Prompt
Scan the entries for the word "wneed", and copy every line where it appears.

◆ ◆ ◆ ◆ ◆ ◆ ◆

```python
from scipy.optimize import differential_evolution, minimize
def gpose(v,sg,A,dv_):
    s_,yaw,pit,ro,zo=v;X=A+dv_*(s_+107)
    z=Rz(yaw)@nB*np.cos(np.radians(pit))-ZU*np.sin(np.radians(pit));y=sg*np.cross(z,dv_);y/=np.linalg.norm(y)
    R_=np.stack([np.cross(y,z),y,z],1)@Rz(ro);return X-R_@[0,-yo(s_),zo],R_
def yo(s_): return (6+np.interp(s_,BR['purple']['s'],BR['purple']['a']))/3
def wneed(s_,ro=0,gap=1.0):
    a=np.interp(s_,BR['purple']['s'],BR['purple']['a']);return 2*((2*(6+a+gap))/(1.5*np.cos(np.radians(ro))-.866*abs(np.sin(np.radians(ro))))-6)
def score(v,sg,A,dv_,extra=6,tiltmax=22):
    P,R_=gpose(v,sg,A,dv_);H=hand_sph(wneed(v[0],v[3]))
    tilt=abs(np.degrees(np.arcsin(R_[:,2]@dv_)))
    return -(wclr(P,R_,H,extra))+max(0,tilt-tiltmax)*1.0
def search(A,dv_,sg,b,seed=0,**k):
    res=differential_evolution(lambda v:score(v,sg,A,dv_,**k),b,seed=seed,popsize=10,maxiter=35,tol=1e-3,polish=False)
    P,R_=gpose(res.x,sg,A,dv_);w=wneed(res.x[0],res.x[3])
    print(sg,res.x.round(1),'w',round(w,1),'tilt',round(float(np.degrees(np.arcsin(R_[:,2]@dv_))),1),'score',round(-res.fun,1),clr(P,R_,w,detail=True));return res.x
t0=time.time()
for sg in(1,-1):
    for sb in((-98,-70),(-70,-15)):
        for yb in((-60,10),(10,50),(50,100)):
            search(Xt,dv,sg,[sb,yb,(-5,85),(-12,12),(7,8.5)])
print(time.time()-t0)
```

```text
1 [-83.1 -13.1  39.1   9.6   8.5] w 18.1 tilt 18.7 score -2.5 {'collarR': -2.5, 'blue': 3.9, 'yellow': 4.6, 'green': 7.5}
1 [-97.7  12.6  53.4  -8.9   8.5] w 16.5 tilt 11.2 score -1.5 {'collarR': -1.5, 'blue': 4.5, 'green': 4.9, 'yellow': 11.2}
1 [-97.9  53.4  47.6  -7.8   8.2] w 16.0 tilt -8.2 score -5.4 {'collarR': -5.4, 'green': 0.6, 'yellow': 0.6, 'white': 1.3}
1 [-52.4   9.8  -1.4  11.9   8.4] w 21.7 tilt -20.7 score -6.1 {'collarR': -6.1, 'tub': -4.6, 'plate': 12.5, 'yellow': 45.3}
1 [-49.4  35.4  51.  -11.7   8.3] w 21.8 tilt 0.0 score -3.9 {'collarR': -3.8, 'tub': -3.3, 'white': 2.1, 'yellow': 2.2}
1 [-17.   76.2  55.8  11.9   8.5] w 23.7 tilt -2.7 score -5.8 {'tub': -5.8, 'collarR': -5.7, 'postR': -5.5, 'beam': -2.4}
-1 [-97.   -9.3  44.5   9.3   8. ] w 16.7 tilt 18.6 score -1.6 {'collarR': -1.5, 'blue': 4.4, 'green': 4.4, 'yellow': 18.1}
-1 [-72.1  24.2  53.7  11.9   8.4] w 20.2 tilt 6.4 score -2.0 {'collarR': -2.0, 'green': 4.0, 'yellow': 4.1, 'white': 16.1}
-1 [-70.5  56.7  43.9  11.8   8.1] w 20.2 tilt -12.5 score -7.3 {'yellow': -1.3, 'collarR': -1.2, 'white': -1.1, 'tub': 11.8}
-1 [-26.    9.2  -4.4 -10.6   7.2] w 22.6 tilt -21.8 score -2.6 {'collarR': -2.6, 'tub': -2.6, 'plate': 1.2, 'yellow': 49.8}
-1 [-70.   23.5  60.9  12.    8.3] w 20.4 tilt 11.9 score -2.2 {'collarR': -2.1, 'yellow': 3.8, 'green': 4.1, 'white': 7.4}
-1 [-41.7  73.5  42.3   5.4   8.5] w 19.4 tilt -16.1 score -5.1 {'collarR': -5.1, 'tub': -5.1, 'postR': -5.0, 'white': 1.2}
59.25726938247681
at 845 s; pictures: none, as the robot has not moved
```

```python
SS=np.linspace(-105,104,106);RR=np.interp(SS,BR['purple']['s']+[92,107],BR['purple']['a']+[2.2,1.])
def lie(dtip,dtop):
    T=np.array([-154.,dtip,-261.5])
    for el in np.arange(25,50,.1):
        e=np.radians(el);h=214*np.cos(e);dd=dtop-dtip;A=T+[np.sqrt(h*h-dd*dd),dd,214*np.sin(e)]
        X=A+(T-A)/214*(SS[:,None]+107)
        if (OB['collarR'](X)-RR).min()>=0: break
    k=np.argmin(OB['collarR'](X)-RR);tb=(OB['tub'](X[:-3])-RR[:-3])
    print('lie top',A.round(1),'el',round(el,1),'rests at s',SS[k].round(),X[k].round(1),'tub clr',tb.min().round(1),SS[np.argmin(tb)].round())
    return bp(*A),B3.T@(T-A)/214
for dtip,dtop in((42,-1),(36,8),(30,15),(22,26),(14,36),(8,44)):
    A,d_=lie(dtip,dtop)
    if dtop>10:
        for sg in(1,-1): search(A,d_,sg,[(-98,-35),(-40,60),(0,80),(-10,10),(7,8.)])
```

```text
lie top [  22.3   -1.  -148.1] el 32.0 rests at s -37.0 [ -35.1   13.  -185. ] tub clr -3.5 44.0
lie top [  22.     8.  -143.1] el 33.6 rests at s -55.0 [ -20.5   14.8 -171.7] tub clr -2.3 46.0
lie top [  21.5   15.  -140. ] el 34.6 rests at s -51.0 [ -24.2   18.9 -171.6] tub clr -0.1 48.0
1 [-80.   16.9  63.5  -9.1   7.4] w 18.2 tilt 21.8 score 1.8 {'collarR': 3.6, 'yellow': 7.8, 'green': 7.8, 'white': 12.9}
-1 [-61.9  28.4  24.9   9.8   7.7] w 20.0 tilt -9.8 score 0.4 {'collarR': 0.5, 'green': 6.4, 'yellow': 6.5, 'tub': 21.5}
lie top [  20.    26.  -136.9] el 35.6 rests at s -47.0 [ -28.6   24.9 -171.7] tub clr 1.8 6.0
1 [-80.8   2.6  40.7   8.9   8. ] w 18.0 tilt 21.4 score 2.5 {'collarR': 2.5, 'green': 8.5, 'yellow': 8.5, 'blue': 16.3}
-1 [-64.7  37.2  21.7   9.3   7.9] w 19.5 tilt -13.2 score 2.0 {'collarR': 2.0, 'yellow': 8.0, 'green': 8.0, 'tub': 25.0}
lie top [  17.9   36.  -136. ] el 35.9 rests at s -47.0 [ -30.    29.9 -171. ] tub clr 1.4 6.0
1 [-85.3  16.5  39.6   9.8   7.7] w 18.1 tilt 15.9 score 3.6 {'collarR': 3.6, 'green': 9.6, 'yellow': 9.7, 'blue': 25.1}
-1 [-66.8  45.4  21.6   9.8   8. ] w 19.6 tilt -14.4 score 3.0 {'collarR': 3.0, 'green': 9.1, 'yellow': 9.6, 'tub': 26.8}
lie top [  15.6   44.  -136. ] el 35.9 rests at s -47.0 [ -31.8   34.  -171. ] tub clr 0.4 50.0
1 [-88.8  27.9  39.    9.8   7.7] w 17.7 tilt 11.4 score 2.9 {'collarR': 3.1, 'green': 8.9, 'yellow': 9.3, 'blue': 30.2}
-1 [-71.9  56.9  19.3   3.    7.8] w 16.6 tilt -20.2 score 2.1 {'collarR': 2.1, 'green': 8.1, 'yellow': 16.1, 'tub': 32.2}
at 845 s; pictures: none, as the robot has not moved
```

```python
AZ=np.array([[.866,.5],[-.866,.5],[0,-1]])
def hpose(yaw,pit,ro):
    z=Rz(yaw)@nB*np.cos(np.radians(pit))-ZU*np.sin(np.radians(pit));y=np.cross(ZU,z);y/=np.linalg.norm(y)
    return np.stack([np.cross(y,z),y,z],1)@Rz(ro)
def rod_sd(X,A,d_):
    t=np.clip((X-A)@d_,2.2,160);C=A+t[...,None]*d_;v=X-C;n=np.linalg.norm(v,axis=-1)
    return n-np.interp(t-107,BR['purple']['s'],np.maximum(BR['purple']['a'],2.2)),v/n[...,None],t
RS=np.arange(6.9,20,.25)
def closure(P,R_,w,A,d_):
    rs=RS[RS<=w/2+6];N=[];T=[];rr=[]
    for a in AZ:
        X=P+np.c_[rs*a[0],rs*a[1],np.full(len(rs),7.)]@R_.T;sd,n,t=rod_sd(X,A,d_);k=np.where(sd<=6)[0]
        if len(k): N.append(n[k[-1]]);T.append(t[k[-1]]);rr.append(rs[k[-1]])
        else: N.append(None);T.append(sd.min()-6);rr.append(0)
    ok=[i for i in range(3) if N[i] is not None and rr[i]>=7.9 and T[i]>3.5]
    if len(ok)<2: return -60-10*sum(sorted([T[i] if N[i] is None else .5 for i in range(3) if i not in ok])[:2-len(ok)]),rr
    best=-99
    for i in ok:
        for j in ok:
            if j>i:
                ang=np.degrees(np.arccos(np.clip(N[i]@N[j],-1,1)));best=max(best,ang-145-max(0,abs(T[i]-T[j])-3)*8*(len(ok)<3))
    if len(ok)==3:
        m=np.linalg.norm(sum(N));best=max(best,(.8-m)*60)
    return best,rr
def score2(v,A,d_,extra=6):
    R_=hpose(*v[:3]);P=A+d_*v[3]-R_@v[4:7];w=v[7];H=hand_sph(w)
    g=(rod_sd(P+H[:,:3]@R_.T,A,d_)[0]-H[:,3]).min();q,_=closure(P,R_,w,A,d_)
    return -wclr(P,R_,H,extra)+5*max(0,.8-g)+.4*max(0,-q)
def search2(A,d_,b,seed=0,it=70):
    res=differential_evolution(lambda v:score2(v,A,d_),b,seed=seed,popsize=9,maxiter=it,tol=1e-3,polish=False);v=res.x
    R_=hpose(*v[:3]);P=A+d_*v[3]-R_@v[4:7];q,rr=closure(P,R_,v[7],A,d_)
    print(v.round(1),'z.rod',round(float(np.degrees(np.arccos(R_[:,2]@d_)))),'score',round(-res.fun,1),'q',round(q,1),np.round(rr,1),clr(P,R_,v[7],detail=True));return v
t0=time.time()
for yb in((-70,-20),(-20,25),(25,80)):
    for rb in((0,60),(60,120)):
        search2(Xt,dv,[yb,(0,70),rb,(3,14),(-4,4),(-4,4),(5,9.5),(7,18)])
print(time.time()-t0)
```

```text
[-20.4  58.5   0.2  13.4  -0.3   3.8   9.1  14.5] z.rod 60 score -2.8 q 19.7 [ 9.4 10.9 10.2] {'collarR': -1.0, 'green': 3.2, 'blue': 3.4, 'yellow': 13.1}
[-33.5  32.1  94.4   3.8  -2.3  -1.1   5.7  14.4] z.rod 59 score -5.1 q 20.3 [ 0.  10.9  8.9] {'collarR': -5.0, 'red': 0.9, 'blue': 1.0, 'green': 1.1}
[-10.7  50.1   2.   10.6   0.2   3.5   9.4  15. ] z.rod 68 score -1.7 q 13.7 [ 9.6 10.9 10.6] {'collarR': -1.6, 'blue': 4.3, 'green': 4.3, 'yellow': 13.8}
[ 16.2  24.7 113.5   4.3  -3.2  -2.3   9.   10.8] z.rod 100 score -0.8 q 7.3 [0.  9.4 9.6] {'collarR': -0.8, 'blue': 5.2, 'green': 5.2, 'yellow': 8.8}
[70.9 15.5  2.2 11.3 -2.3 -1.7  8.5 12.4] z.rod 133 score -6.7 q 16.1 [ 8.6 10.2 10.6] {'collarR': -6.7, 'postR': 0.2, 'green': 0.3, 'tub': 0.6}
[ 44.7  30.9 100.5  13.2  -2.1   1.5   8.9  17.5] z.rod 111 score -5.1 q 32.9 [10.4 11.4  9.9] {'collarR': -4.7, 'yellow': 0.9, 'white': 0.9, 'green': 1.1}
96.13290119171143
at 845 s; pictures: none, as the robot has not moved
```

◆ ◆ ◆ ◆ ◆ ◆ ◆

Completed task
def wneed(s_,ro=0,gap=1.0):
    P,R_=gpose(v,sg,A,dv_);H=hand_sph(wneed(v[0],v[3]))
    P,R_=gpose(res.x,sg,A,dv_);w=wneed(res.x[0],res.x[3])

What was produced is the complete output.